TÜRKMENOĞLU: DEĞERLİ TL REKABETİ ZORLAŞTIRIYOR

EİB Koordinatör Başkanı Mustafa Türkmenoğlu ise yerli girdi ağırlıklı üretim ve ihracat yapan ve istihdam yükünü sırtlayan sektörlerin değerli TL'den olumsuz etkilendiğine dikkat çekti. Döviz kurlarının düşük kalmasının ithalatı cazip hale getirdiğini dile getiren Türkmenoğlu, ihracatçı ve sanayicinin KOBİ'lerden mal tedarik etmek yerine ithalata yöneldiğini belirtti.
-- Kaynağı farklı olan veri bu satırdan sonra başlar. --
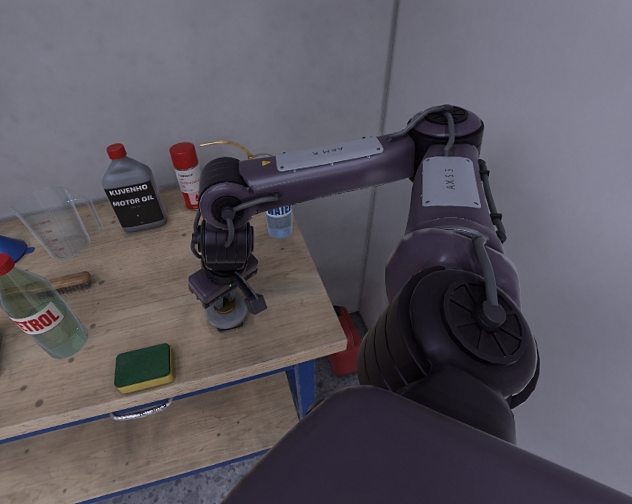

Uygulanan kur politikasının ülkeyi uzun vadede çıkmaza sürükleyeceği uyarısında bulunan Türkmenoğlu, ''Ülkeye sıcak paranın gelmesi, TL'nin devamlı değerlenmesi gibi ekonomik bir ortamda ihracatçıların rekabet etmesi zorlaşmaktadır. Ülkeye giren kısa vadeli sermaye kazançlarına bir vergi konması ve bu kaynağın da ihracatçıların kur riskini ortadan kaldıracak bir sistemde kullanılması büyük önem arzetmektedir' dedi.

 

ÖZTÜRK: AVANTAJLARI KULLANMALIYIZ

Petkim Genel Müdürü Hayati Öztürk de Aliağa'daki tesisleri içinde 4.5 milyar dolarlık yatırımla kurulacak rafineri lisansını yeni aldıklarını hatırlatarak, ''İki sevincin bir arada yaşanması bizi mutlu kılmakta' dedi. Türkiye ekonomisinde petrokimya sektörüne bakıldığında sektörün hammaddesi olan etilen bazında 33'üncü sırada olunduğuna dikkat çekti. Öztürk, Türkiye'nin birçok avantajının bulunduğunu, bunları değerlendirmesi gerektiğini de sözlerine ekledi.